Já João Franzin, da Agência Sindical, atuando há 30 anos na mídia sindical, enalteceu a engenharia por ter propiciado avanços tecnológicos que ajudaram a comunicação operária, que hoje tem mais facilidade e rapidez em elaborar jornais e boletins informativos. Ele observou que o trabalhador, para a mídia comercial, é clandestino e invisível. Daí a importância da imprensa sindical, “militante, engajada e que tem lado, cuja credibilidade se garante ao falar a verdade”.
Ratificando essa visão, Rita Casaro, gerente do Departamento de Comunicação do SEESP, apresentou a área que coordena no sindicato, a qual produz conteúdos para seu jornal impresso, sites, redes sociais, programa de televisão, boletins e outras publicações. Ela chamou os estudantes, assim como os profissionais, a acessarem esses veículos, que “são feitos para vocês”.

Confira cobertura completa

Uma explosão de conhecimento
O auditório do SEESP, na Capital, no dia 7 de novembro, foi ocupado, em sua maioria, por jovens com menos de 25 anos de idade. Todos sedentos de informação e satisfeitos com o contato com o sindicato. Seguem as impressões
de alguns dos participantes sobre o seminário:

July Nicoli Barbosa Bitencourt
Segundo semestre de Engenharia de Inovação no Instituto Superior de Inovação e Tecnologia (Isitec)
Esse contato com o sindicato faz com que o jovem entenda o que está estudando e saiba quais são os seus direitos e deveres. O seminário foi bem interativo e dinâmico. Acredito que o SEESP, com esse evento, plantou a semente da participação no jovem. Foi bem legal.

Robson dos Santos
Quinto semestre de Engenharia Civil nas Faculdades Metropolitanas Unidas (FMU)
Senti falta apenas de uma mesa para enfocar a questão do negro na engenharia. Acho que em outras atividades o sindicato deveria mostrar que o negro tem capacidade de ocupar qualquer função e cargo na sociedade. Mas estar aqui hoje é uma grande realização para mim.

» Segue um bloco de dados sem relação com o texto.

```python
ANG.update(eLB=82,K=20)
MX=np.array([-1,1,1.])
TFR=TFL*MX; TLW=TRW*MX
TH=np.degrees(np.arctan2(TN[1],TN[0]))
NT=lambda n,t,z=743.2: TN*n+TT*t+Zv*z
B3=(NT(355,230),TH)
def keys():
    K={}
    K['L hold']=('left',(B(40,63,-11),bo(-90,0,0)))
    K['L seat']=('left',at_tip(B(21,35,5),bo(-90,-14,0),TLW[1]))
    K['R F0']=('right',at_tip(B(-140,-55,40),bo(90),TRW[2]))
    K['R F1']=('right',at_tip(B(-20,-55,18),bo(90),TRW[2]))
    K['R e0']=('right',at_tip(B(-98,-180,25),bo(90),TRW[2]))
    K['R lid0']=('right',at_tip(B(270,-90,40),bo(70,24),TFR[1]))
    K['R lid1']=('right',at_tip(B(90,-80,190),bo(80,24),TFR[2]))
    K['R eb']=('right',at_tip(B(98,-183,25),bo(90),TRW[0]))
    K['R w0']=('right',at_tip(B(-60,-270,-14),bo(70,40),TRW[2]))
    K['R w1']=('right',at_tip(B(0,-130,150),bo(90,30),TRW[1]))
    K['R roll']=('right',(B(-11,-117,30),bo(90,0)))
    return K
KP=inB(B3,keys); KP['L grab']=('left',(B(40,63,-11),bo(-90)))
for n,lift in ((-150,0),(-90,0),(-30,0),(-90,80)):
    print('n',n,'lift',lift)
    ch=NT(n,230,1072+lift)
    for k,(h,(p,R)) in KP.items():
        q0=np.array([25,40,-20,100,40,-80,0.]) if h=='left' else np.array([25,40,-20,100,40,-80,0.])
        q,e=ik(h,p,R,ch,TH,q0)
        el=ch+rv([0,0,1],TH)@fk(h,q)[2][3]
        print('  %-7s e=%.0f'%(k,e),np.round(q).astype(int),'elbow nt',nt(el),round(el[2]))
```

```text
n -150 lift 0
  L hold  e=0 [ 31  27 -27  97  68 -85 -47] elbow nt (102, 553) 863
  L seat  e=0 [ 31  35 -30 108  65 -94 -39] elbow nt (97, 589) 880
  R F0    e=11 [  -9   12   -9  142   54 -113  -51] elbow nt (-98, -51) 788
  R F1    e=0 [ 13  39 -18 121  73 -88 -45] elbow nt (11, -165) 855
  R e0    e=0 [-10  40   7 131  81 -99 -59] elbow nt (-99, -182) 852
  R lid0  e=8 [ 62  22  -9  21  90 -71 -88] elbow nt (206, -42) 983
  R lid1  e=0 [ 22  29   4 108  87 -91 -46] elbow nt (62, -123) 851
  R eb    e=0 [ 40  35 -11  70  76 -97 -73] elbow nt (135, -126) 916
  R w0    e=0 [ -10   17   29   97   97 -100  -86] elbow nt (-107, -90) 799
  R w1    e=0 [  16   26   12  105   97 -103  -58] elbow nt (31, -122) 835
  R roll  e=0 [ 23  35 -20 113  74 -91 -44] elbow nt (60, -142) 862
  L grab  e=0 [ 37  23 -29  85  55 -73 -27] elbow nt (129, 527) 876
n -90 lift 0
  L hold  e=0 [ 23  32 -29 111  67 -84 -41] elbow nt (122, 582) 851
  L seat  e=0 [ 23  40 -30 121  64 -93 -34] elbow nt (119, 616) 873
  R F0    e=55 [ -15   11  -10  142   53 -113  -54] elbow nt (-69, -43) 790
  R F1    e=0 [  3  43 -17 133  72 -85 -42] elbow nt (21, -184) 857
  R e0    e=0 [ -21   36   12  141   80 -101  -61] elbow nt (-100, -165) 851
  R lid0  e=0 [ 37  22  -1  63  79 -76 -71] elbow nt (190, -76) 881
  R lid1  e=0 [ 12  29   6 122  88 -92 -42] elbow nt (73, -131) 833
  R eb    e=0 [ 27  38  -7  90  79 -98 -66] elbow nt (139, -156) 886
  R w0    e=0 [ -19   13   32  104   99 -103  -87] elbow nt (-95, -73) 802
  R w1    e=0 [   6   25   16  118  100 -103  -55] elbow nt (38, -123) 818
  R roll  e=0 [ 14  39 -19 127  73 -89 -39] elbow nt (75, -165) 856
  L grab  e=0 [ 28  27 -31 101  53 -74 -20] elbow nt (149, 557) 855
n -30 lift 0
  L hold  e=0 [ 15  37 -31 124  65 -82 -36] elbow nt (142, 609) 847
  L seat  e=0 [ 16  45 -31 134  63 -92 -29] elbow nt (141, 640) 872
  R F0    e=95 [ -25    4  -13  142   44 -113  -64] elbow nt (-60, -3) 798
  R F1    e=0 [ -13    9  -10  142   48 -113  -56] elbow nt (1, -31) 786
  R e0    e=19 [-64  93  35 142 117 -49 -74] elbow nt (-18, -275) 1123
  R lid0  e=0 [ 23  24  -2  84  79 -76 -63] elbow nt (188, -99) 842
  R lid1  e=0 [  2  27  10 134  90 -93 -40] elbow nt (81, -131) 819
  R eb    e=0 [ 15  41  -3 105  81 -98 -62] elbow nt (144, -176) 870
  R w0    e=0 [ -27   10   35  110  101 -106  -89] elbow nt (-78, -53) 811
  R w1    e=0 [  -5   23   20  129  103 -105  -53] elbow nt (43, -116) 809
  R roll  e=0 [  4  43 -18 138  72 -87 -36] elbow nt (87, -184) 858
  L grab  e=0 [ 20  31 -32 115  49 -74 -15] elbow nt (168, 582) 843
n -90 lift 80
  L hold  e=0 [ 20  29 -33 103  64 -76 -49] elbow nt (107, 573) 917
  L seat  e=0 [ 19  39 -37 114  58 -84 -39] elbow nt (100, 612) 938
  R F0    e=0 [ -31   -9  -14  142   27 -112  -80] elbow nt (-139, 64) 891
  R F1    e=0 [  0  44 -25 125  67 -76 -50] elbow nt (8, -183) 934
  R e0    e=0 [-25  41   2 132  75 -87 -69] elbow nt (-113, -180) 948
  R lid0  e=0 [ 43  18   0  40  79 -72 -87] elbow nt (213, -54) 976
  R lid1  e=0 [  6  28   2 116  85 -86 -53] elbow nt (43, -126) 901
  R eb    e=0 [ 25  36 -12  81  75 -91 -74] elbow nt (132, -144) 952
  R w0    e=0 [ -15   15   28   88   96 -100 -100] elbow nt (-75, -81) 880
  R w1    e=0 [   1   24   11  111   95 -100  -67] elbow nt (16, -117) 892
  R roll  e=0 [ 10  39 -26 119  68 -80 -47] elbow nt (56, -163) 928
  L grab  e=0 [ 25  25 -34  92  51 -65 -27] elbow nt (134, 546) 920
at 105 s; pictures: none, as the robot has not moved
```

Carlos Henrique Santos Alves
Quinto semestre de Engenharia Civil na Universidade Nove de Julho (Uninove)
O seminário foi bem desenvolvido, abordando vários assuntos que não conhecíamos profundamente, e a experiência que os engenheiros trouxeram nos faz ver qual é o mundo que nos espera. Ao mesmo tempo, mostrou outro lado da profissão, o da responsabilidade.

Robinson Luiz Quirino Muniz
Terceiro ano de Engenharia Ambiental na Associação de Ensino e Cultura de Mato Grosso do Sul (Aems)
Viemos prestigiar o evento para buscar informações para o nosso estado. Vamos copiar as boas práticas. Tivemos uma verdadeira explosão em nossa mente.